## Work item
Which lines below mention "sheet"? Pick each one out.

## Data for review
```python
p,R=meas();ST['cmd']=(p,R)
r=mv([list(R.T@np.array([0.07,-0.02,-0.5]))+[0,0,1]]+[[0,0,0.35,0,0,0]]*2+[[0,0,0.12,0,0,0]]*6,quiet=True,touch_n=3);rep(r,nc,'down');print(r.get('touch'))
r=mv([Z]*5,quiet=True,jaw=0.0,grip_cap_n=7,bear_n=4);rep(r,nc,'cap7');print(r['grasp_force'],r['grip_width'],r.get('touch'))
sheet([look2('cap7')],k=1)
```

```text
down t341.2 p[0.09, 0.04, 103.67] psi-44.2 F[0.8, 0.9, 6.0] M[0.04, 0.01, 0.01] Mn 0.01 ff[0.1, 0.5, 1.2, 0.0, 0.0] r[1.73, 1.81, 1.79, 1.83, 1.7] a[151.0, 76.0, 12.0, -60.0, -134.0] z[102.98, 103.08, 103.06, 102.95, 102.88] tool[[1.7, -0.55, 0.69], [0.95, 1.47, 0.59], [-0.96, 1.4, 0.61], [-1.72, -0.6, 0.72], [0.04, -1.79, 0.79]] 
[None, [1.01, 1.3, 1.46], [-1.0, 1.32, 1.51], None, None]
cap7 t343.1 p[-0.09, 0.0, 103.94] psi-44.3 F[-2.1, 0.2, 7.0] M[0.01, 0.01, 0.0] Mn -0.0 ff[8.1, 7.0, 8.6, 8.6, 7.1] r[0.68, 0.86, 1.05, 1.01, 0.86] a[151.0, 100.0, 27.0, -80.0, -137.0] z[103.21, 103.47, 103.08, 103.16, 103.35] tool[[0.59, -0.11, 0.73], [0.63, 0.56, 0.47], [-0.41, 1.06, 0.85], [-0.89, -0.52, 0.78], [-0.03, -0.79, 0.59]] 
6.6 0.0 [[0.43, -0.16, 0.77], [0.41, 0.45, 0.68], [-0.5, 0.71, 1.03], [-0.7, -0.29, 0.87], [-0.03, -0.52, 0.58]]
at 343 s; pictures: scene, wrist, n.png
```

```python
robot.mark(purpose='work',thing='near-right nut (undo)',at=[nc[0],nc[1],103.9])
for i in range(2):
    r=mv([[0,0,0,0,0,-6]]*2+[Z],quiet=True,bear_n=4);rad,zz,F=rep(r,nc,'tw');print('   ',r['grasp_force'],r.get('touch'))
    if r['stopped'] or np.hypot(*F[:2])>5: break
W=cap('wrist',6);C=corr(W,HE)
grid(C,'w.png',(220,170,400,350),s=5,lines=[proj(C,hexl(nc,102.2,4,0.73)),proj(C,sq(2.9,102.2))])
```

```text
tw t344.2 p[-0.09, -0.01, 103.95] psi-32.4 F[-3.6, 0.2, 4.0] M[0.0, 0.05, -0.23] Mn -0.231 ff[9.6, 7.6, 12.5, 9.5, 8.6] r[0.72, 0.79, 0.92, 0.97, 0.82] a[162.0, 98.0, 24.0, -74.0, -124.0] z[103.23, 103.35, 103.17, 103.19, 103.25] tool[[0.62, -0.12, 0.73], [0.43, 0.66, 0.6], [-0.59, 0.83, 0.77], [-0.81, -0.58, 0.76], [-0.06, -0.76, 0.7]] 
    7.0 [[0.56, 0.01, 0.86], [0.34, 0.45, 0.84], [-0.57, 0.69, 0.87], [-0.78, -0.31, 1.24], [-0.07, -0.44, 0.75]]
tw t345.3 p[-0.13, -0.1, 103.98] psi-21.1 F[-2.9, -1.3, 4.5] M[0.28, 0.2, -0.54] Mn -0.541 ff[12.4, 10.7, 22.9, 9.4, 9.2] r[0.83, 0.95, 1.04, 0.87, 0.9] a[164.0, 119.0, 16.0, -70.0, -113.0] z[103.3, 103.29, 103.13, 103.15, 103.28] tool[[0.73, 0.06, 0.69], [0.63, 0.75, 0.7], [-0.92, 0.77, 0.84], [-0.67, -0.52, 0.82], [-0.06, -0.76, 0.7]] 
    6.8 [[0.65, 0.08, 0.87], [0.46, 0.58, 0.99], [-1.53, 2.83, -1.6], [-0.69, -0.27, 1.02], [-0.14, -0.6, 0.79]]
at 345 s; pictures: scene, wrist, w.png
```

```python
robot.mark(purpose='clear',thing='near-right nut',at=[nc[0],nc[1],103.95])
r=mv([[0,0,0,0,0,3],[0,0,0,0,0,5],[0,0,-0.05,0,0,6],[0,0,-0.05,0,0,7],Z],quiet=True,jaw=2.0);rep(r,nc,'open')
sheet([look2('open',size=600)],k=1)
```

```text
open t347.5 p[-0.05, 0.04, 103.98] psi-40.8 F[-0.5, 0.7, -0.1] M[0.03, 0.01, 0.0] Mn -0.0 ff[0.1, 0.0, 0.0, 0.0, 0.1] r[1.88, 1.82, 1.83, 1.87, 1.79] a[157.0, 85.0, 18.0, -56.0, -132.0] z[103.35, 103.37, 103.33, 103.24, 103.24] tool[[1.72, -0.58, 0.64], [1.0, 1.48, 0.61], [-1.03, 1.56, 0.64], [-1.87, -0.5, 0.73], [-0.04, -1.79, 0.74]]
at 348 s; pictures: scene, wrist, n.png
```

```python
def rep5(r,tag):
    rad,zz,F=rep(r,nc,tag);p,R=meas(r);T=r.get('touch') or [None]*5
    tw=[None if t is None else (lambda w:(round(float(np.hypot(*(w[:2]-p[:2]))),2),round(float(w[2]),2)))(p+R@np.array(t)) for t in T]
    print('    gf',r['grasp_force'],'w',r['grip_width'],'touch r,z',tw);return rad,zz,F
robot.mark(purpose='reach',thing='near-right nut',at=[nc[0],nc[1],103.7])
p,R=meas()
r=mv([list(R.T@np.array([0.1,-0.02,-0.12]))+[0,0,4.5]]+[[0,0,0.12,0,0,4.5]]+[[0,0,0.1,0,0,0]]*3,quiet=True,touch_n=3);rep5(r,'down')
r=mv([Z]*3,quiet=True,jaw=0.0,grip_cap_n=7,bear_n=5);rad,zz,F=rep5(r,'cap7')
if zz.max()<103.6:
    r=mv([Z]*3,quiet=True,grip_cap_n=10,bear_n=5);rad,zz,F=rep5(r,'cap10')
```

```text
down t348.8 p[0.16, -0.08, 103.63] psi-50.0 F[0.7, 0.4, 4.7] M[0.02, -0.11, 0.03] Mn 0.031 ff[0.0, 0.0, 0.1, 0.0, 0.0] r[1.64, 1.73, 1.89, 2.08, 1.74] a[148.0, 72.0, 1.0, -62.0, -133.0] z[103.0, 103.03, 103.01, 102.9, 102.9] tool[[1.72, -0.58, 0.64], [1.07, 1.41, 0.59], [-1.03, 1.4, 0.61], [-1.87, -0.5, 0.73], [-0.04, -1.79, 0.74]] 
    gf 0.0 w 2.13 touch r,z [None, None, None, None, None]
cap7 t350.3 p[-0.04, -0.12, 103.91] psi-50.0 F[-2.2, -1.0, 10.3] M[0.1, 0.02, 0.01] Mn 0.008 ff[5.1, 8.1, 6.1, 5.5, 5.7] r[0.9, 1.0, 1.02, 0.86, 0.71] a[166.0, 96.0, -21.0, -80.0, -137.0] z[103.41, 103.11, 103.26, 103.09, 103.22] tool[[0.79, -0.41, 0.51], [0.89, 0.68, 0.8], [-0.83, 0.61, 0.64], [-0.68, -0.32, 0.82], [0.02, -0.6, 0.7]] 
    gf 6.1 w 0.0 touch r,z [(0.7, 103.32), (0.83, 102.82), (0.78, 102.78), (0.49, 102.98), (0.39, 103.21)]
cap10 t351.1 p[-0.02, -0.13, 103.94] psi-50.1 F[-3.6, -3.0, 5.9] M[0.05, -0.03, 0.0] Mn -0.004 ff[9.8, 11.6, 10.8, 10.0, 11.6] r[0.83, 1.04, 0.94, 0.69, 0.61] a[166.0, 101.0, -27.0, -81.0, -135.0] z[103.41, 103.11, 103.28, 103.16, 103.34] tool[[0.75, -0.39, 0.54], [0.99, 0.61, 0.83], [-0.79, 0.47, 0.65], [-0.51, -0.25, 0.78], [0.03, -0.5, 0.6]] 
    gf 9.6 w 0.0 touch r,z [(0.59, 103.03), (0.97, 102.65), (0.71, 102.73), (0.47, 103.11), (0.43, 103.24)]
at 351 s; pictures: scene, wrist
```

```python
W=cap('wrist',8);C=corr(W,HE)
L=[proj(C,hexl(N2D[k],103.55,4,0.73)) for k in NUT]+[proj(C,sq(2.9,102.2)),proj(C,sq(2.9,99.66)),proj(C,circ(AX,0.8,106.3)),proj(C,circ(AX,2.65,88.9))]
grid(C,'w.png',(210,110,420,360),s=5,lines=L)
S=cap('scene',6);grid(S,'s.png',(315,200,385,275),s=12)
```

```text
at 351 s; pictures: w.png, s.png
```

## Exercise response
sheet([look2('cap7')],k=1)
sheet([look2('open',size=600)],k=1)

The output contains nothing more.